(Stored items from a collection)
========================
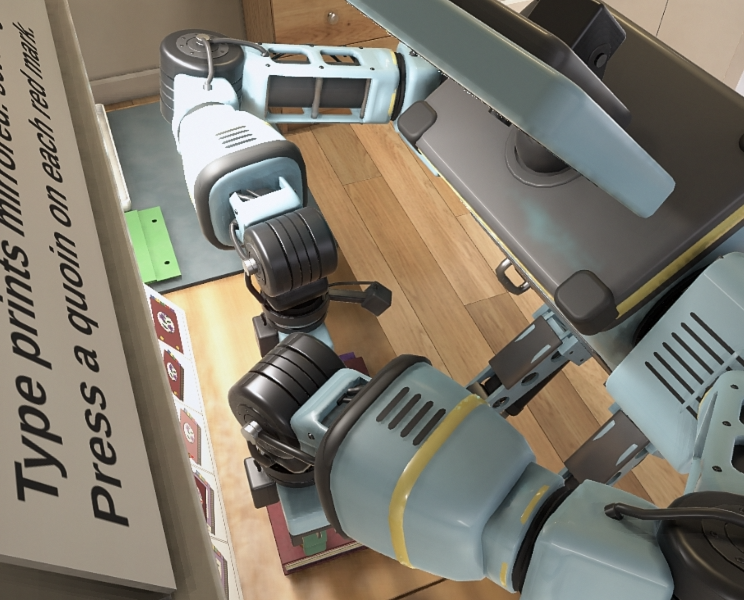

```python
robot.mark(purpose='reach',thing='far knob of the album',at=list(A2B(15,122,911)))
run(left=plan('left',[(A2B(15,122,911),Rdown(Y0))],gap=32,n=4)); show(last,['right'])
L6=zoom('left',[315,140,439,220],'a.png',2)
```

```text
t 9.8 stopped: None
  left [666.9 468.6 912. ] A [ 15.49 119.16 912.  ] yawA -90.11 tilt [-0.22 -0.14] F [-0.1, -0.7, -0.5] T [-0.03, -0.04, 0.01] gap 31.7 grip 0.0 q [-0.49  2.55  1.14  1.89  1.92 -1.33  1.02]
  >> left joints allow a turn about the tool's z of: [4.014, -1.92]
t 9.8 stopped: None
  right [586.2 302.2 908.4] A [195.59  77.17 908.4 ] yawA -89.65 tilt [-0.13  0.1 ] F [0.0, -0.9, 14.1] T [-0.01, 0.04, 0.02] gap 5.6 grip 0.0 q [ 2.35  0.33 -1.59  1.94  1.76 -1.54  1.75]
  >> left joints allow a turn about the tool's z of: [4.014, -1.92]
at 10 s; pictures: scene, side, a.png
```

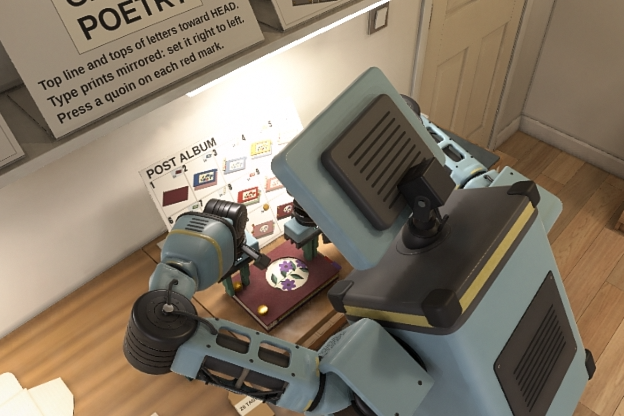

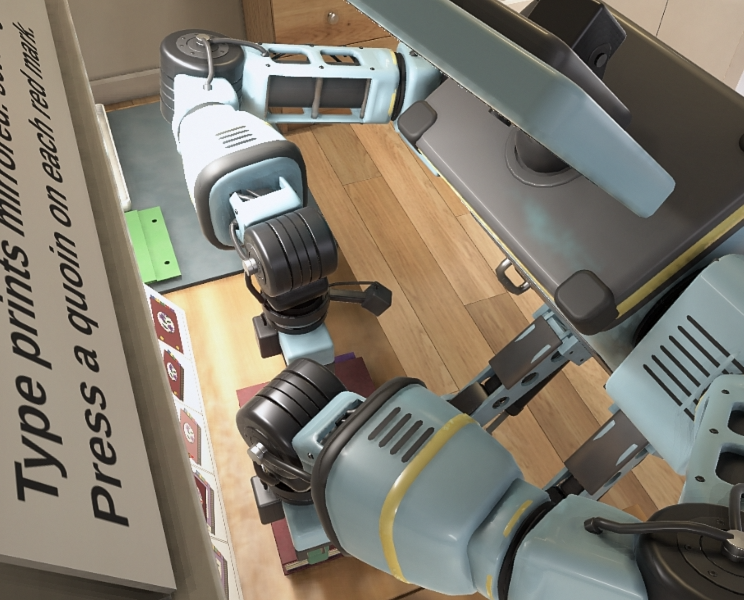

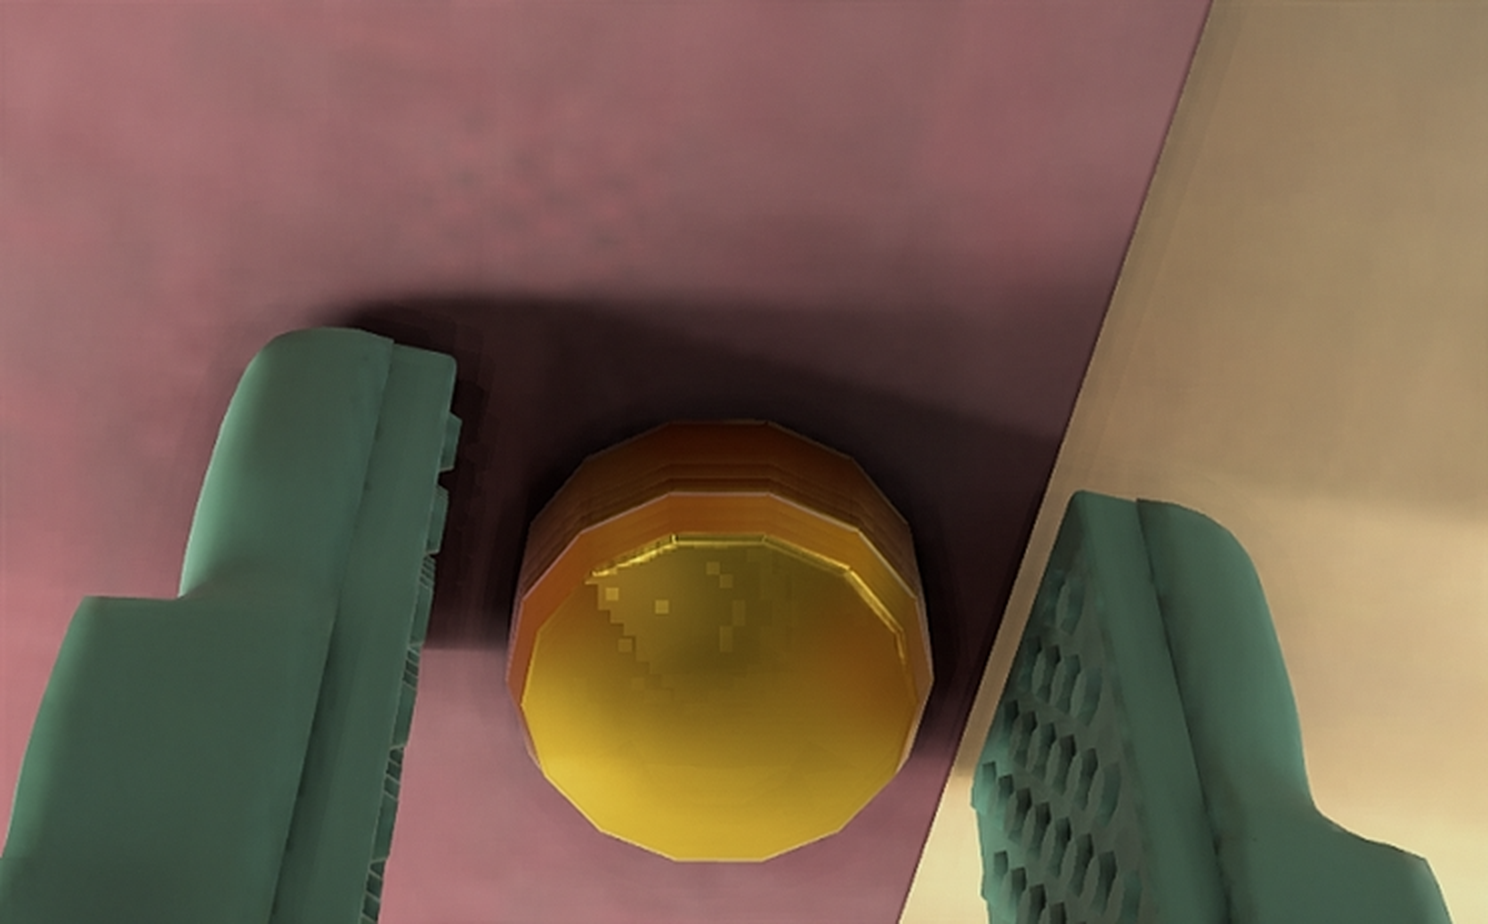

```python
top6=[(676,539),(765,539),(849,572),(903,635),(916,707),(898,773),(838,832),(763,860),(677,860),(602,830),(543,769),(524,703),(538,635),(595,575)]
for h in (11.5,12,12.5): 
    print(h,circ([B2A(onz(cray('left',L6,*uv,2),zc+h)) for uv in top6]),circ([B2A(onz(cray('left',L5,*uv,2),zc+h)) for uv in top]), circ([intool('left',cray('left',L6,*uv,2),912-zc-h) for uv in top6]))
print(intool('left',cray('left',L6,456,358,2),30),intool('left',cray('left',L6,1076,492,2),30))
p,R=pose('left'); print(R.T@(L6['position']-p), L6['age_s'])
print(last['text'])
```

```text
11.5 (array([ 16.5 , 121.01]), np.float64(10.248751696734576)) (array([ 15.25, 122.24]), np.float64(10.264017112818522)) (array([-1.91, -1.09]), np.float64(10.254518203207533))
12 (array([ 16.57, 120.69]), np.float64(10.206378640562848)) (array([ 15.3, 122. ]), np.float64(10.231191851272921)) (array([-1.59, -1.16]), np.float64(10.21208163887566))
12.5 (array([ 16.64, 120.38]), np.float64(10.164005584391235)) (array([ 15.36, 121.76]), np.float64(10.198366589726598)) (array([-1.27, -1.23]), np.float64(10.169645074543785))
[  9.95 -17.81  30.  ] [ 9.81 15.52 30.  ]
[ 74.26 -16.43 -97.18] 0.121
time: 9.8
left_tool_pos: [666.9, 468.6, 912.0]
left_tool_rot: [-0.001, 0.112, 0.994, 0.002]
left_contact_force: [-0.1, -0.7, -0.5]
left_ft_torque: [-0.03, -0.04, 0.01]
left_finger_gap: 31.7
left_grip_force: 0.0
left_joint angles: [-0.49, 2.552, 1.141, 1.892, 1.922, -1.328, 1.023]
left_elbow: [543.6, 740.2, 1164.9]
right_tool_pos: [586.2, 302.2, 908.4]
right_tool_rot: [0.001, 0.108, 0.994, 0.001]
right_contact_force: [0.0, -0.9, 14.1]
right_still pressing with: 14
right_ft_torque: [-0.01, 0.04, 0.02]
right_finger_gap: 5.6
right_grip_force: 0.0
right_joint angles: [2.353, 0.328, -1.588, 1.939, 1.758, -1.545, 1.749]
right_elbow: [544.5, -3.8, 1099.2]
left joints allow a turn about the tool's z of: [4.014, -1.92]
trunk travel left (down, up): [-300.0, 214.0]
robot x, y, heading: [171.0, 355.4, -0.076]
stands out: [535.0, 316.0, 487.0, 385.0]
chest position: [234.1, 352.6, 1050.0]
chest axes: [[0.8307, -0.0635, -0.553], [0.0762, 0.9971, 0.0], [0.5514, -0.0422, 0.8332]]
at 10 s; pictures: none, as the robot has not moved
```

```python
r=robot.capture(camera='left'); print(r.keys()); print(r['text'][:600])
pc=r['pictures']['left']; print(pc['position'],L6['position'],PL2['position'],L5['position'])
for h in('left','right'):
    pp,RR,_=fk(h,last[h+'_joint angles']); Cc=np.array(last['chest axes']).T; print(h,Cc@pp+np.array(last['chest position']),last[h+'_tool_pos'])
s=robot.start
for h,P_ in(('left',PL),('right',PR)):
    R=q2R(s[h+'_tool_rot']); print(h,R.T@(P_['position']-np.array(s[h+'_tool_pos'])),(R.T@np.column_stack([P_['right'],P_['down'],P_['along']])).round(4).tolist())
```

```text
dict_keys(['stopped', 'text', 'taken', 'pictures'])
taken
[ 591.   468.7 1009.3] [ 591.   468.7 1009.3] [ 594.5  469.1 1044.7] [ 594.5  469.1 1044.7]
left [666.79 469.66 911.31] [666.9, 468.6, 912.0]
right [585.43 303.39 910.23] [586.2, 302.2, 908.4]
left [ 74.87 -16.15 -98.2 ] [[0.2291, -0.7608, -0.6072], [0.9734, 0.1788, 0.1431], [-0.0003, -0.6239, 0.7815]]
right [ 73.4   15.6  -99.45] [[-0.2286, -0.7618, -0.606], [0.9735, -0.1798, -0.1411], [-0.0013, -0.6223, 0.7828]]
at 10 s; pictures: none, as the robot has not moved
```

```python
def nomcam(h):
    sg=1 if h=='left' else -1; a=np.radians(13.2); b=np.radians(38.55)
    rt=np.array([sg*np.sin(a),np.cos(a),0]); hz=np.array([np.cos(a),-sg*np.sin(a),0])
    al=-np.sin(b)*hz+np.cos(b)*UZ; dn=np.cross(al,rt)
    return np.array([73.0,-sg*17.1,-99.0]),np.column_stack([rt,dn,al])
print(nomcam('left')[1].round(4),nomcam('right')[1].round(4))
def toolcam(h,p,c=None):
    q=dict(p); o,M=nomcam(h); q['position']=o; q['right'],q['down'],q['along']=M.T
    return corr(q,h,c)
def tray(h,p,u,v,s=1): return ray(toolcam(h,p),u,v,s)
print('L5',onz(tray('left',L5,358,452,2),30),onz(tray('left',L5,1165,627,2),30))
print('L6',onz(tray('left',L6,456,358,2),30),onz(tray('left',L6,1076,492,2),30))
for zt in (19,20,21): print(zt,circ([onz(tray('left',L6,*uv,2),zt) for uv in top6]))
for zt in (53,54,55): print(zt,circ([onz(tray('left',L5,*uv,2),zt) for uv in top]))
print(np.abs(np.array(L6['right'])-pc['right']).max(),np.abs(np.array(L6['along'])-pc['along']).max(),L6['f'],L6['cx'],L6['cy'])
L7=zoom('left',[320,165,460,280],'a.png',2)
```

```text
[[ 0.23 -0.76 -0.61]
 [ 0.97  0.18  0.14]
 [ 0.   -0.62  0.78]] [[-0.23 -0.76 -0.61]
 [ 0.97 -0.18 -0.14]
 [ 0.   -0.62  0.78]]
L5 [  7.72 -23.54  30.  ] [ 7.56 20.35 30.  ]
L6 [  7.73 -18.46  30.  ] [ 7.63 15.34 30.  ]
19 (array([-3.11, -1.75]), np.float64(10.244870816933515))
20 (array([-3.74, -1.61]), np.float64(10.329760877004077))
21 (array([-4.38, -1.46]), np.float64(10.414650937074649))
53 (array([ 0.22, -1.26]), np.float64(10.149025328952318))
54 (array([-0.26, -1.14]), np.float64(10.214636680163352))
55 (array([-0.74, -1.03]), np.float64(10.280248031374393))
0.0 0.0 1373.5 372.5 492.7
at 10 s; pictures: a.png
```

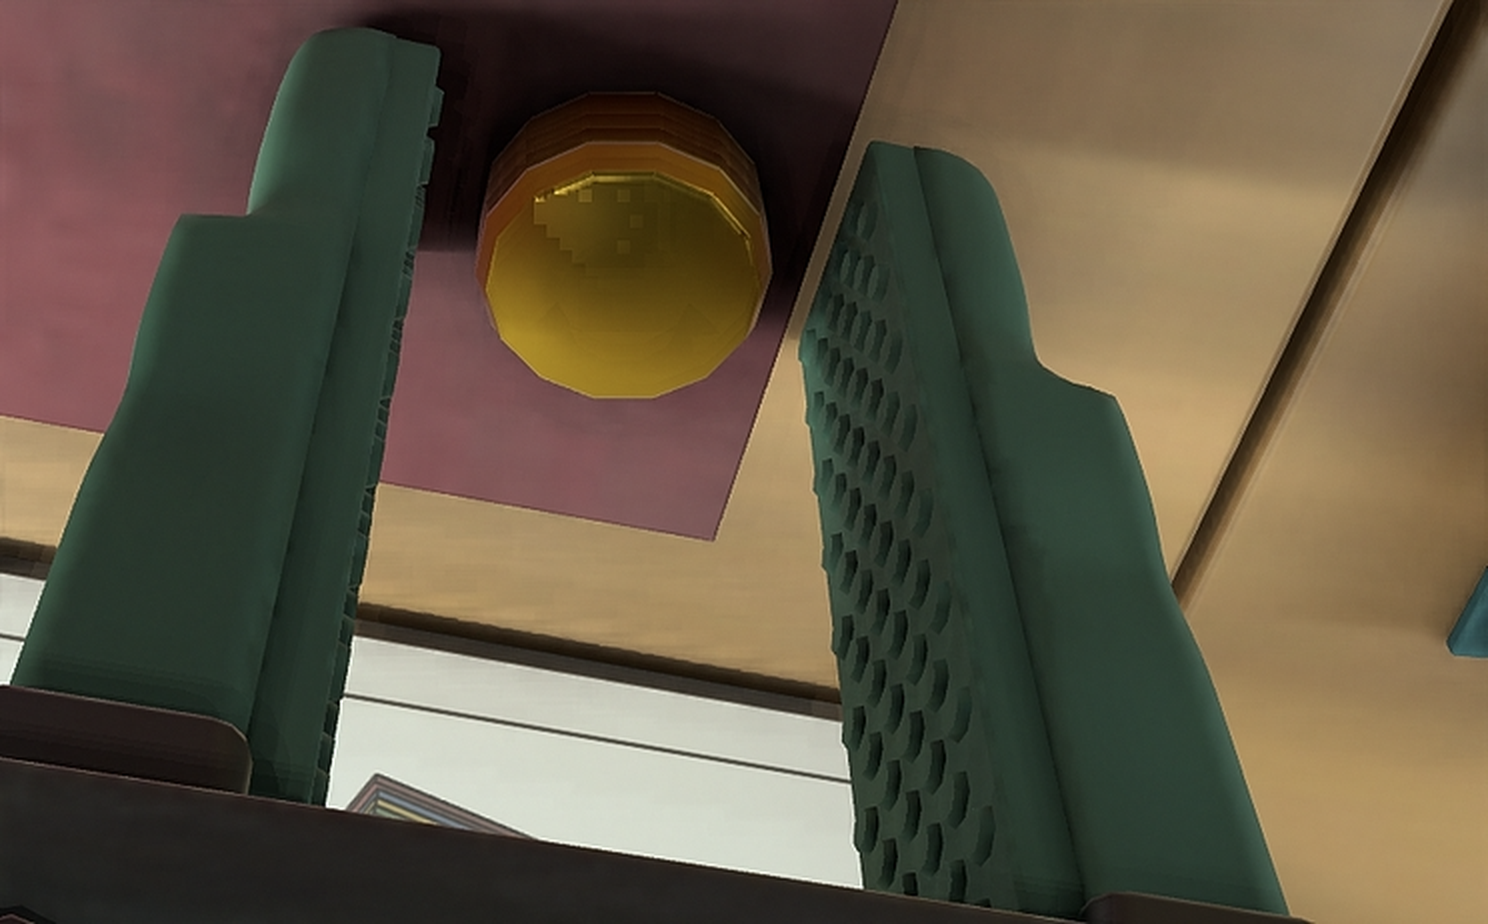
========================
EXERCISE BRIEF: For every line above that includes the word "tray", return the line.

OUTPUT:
def tray(h,p,u,v,s=1): return ray(toolcam(h,p),u,v,s)
print('L5',onz(tray('left',L5,358,452,2),30),onz(tray('left',L5,1165,627,2),30))
print('L6',onz(tray('left',L6,456,358,2),30),onz(tray('left',L6,1076,492,2),30))
for zt in (19,20,21): print(zt,circ([onz(tray('left',L6,*uv,2),zt) for uv in top6]))
for zt in (53,54,55): print(zt,circ([onz(tray('left',L5,*uv,2),zt) for uv in top]))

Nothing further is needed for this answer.